A first-inning solo homer normally would go unnoticed over the course of a game, but Markakis’ shot onto the right-field flag court on the sixth pitch from Seattle right-hander Hisashi Iwakuma became more crucial as the afternoon played out.
It was the only run Iwakuma or Orioles starter Chris Tillman would allow in an old-fashioned pitchers’ duel. It was — surprisingly — the first time in 192 games as a leadoff hitter that Markakis had gone deep in his first at-bat.
“I didn’t even know that. I don’t know what to say,” Markakis said. “Good to get the first one out of the way.”
And because the run stood, it served as the first time in franchise history that the Orioles had won 1-0 on a leadoff homer.
“That was cool. That was interesting,” Tillman said. “Their pitcher was good. I knew runs were going to be at a premium.”
In the throes of an August pennant race, the Orioles (62-48) need every win they can get to maintain first place in the American League East and hold off the second-place Toronto Blue Jays, who fell 3 1/2 games behind the Orioles on Sunday but will host them at the Rogers Centre for a three-game series beginning Tuesday. First, the Orioles must stop in Washington, D.C., on Monday night for a makeup game against the Nationals.
The Orioles’ win Sunday before an announced 35,217 was again spurred by pitching: Tillman’s seven shutout innings, another scoreless performance by newcomer Andrew Miller and closer Zach Britton’s 23rd save that cemented the club’s ninth shutout of the season.
Also, like most Orioles games in roughly two weeks, it was determined by the slimmest of margins. The Orioles’ last six victories, and eight of their last nine games, have been decided by one run.
The win gave the Orioles a 4-2 homestand and a 5-2 record against the Mariners (57-54) in their season series. It also marked the fourth consecutive series won by the Orioles, the first time they have done that this season.
Tillman (8-5), who struggled in his last outing, was superb Sunday, allowing four hits, walking none and striking out six batters. Only once did he allow two base runners in an inning, and he struck out his final two batters to extinguish that threat. It came against the team that originally drafted Tillman before trading him to the Orioles as part of the deal for Erik Bedard in 2008. Tillman is now 6-0 in six career starts versus Seattle.
“Just another team now,” Tillman said.
It was also a tremendous — and noteworthy — afternoon for Markakis.

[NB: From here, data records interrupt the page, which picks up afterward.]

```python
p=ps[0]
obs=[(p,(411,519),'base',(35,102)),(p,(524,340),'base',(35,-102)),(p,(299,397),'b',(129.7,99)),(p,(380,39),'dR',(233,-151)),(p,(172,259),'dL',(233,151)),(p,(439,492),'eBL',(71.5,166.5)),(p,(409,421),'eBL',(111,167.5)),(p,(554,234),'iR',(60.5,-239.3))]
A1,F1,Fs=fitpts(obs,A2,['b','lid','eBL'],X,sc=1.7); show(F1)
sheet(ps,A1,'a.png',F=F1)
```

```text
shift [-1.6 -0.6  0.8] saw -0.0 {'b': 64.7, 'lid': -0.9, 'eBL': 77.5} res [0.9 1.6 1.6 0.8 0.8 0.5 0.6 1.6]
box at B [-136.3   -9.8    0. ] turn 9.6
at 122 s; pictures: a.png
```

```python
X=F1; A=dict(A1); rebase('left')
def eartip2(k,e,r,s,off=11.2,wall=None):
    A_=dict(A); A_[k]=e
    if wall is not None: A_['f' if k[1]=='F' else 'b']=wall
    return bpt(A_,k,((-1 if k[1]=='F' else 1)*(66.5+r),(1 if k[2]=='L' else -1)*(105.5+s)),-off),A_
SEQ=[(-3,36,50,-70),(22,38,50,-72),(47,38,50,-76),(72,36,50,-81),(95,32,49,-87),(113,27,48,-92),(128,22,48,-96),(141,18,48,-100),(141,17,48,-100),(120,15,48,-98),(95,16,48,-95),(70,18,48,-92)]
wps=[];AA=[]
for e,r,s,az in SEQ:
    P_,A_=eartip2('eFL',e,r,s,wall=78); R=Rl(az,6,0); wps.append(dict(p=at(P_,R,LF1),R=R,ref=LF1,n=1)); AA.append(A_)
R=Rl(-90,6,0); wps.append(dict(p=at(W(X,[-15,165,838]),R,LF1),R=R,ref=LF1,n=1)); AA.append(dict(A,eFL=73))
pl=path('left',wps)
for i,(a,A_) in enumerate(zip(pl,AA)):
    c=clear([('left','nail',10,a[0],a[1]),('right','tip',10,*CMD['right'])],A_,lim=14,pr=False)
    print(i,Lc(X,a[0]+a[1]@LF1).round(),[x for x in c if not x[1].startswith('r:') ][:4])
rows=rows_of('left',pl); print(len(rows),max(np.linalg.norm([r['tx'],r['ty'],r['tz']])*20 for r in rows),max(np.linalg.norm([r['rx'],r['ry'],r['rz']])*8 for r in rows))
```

After homering in the first inning, Markakis singled to right field in the third for the 1,500th hit of his career. He is one of only six players to have at least 1,500 hits with the Orioles, joining Cal Ripken Jr., Brooks Robinson, Eddie Murray, Brady Anderson and Boog Powell.
“I hope everybody understands what we're watching here,” manager Buck Showalter said. “We talk about some of those guys through the years that were solid Orioles; you've got to mention his name, hopefully, for many years.”
At 30, Markakis likely would have to have at least nine more productive seasons to reach the vaunted 3,000-hit plateau — which is daunting but not impossible, assuming he can stay healthy.
“1,500’s a big accomplishment, you just pat him on the butt and hopefully he hits another 1,500 before he’s done,” Hunter said.
A potential free agent at year’s end, Markakis downplayed the hitting milestone, and the fact that he had three of the Orioles’ five hits against Iwakuma (9-6).
“A lot of hard work and time and dedication, it pays off,” Markakis said. “[But] I don’t look at things like that. The scoreboard is the main outcome. We won the game today whether I got no hits or eight hits.”
With a chance for a cycle if he could hit a triple in the eighth, Markakis popped up in his final at-bat Sunday. Afterward, he concentrated more on what it means to be a good teammate than what he had just done against a tough Mariners club.
“All that really matters is what my teammates think,” Markakis said. “If you can go out there and put yourself on that field every day and give yourself and your team a chance to win, I think that says a lot about a lot of players we have around here.”
Orioles first baseman Chris Davis said he’s surprised by just how underappreciated Markakis seemingly is outside of the Baltimore area. But, he said, that’s not the case within the clubhouse.
“He has been here through the good times and the not-so-good times. I think he is probably one of the most consistent guys I’ve ever played with,” Davis said. “If you don’t play on the East Coast or if you’re not really paying attention, he’s one of those guys that kind of flies under the radar. … He’s just a solid player and a guy you know you can lean on.
“And he doesn’t ever seem like he ever gets overwhelmed.”